Biography: Born in Winnendan, Germany while his mother was visiting relatives in her home town, Arndt landed on Canadian soil and came to his home in North Bay, Ontario. He was creative from an early age.  He began with what he called his “books.” Empty space on top for drawing, lines below for text, he wrote several.  He recalls inventing his own super hero, Supercat, and wrote a “book” about the war between the cat planet and the dog planet. He would go on to design and draw plans for Amphibio, his submarine/aircraft/ground vehicle. It was this early experience with plans that made it so easy for him to learn drafting in his university design classes.

Adolescence. It began with spacecraft and science fiction, and progressed further and further away from it as he determined to become an actor. Around the age of fifteen he had begun getting involved in theatre. He had no idea it would become such a large part of his life. He just knew he loved acting. But somehow he began to design. He saw a sketch of a set and added a few touches that would make it more evocative.  He began to design and design more.  His love for acting was still strong, but it was for his designing, in this case The Farm Show (a Canadian collective creation) for which he would win the award at the 1981 Sears provincial high school drama festival. He went on to York University for acting but it was in a Second Year design course that he was recognized as having potential as a designer.  Phillip Silver encouraged him to try out for the design program at the National Theatre School of Canada (NTS).  He did and was accepted.

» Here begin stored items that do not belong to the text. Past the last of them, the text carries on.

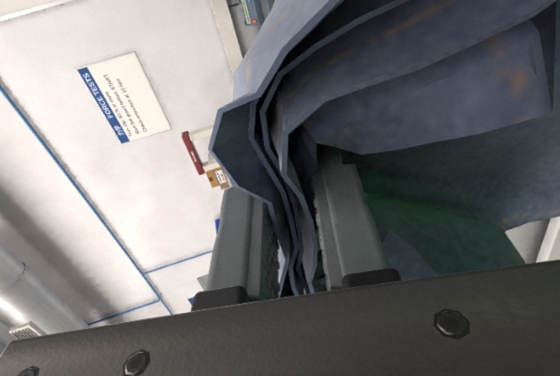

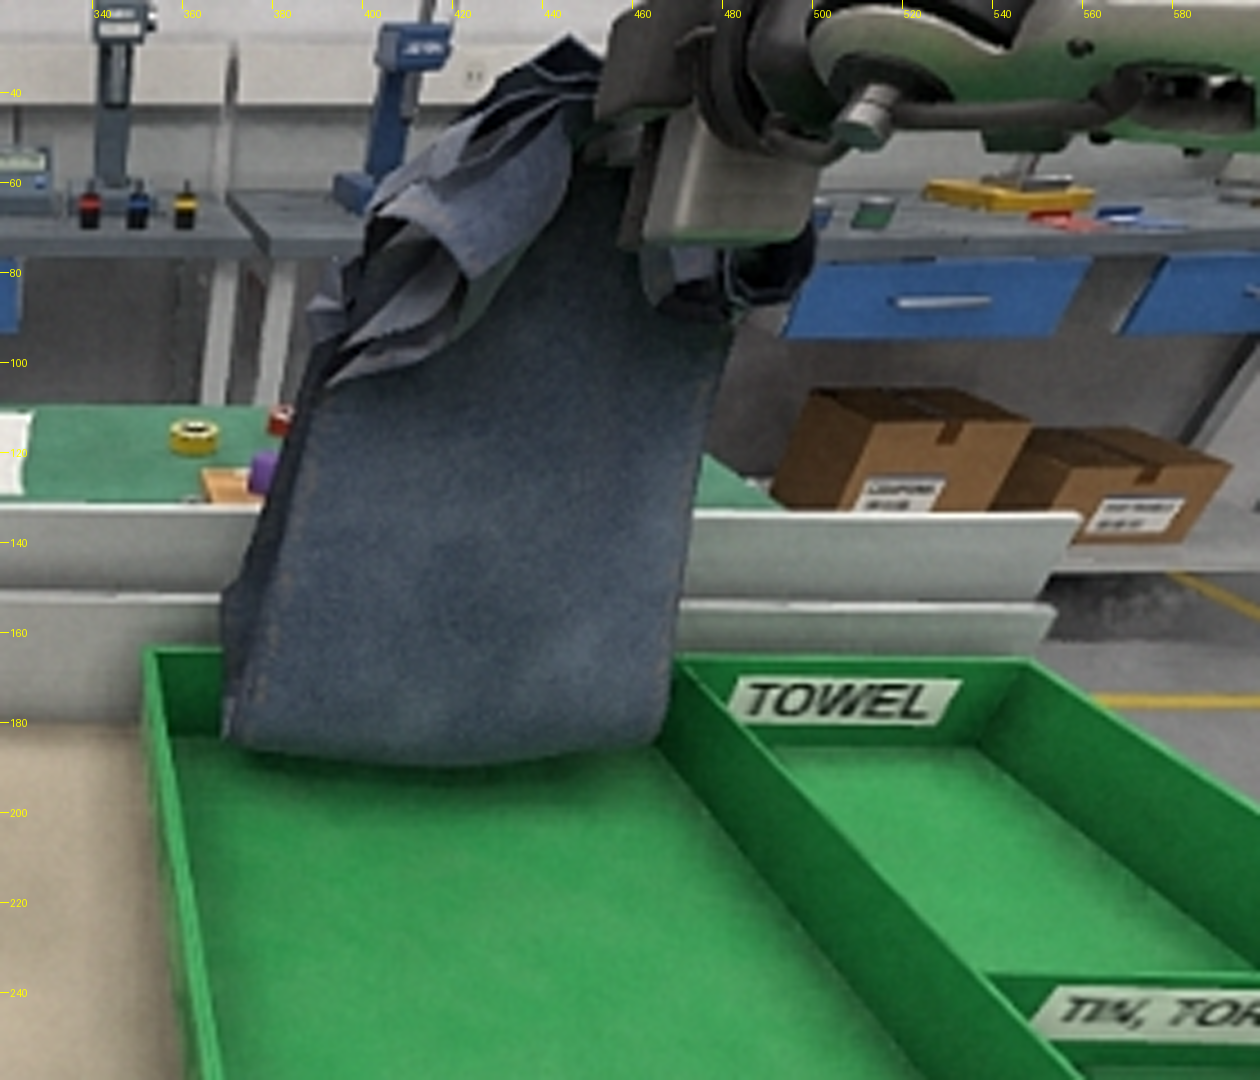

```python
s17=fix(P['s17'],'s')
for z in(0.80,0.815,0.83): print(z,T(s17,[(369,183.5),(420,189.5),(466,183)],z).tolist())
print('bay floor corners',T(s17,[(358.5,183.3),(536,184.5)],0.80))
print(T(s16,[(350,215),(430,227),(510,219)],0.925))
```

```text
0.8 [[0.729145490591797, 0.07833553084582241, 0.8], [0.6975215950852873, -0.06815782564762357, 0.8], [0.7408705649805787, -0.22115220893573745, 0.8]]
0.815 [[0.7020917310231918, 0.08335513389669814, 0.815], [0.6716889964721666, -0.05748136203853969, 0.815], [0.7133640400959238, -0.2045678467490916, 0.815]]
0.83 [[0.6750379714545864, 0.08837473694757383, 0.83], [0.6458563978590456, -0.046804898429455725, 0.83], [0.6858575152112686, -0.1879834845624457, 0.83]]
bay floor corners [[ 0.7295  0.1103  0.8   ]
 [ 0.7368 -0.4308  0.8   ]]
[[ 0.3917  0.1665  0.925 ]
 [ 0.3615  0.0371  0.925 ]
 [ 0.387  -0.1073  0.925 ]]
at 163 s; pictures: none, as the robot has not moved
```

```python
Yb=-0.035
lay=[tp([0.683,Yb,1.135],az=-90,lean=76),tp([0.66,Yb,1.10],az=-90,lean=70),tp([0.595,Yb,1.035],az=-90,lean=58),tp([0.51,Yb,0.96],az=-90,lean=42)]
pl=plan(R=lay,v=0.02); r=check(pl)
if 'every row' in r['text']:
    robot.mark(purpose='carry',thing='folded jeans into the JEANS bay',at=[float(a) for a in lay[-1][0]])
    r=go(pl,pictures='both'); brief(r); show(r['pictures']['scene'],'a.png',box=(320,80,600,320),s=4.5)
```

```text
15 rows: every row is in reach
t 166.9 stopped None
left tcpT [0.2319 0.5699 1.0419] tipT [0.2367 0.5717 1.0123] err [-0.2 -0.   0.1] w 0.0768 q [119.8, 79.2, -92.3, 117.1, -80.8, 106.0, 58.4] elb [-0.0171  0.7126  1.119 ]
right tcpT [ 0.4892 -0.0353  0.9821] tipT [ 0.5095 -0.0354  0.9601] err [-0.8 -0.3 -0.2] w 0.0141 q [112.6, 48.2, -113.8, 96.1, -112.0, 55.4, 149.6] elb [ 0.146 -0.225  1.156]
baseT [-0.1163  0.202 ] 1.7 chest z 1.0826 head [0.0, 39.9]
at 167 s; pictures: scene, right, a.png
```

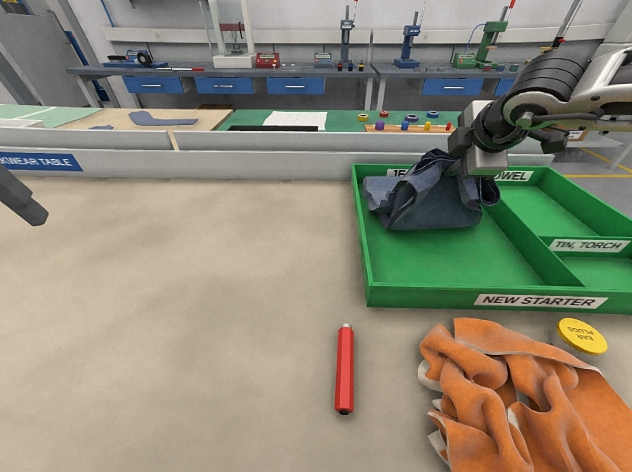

Around the same time Arndt and some like-minded friends started Unicorn Theatre in North Bay. It was a student summer theatre troupe that would run for five successful seasons.  With NTS during the school year and Unicorn Theatre in the summer, his early twenties were intense and very busy.  Upon graduation from NTS, he made his professional debut in Toronto designing Joe Orton’s What The Butler Saw for Derek Goldby, an internationally renowned director he had worked with in his final year at NTS. He went on to do three more shows in Toronto, all to good reviews, but it had been too much for him and he suffered a breakdown and had to return to North Bay to recover. It turned out the breakdown was schizophrenia and a professional career now seemed impossible.

But there was a very lively amateur theatre scene in North Bay with such groups as the Gateway Theatre Guild, Dreamcoat Fantasy Theatre, TOROS, and the Sunset Players. He has done many shows with them. And, to his pleasure, he has ended up having many professional designing opportunities in North Bay, notably with the Nipissing Stage Company (1999 to 2005), Rep 21, and various Ontario Arts Council projects.

In 1994 Arndt won the Best Director Award at the QUONTA Drama Festival for The Importance of Being Earnest. In 1999 he won Best Design at the same festival.  In 2010 he designed a Group of Seven influenced production of Waiting For Godot that won best production at the Theatre Ontario Festival. The bleakness of the terrain suited Godot well. He remains passionate about design and currently has a show on the boards, The Drawer Boy, for the Gateway Theatre Guild.